Mills's company began to engage in hand-to-hand combat at the front line when he was struck down, and evacuated by ambulance as a retreat was called. One report stated that his leg had been shattered, and Mills later called it a knee injury, but it was a bullet lodged through the front of his pelvis which was removed from the back side. "They cut where I told them and when they pulled it out the suction made a noise... a sort of whistle that I will never forget." Some reports were that he nearly died and Mills gained the title "the name who would not die". He was registered as totally disabled.
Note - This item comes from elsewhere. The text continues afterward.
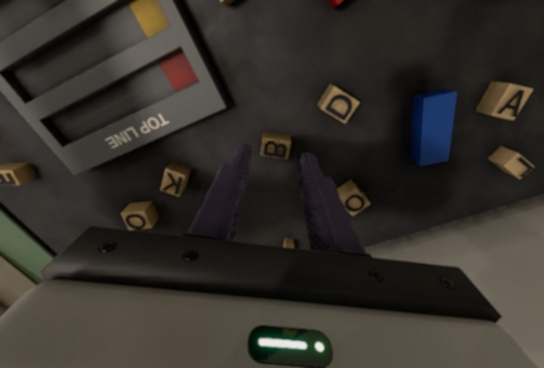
Mills spent four months recovering and made some drawings which he sold on return to Buffalo. While convalescing, he began the work that led to the Chronicles of the 21st Regiment. He also visited the old Smithsonian Institution during this time and saw George Catlin's Indian and war paintings. Mills was discharged December 22, 1862, and filed paperwork for his military pension, marked as an invalid.

== Artistic career ==
=== Establishment ===
Mills returned to Buffalo and wrote his first notable work, Chronicles of the 21st Regiment of New York. The first edition was published in six parts, from August 1863
to July 1866.
Some of the writing was delayed due to complications from his injury
and a further serious illness.
During this time, Mills continued to paint and was awarded a bronze medal from the New York State Agricultural Society for a painting of a bull.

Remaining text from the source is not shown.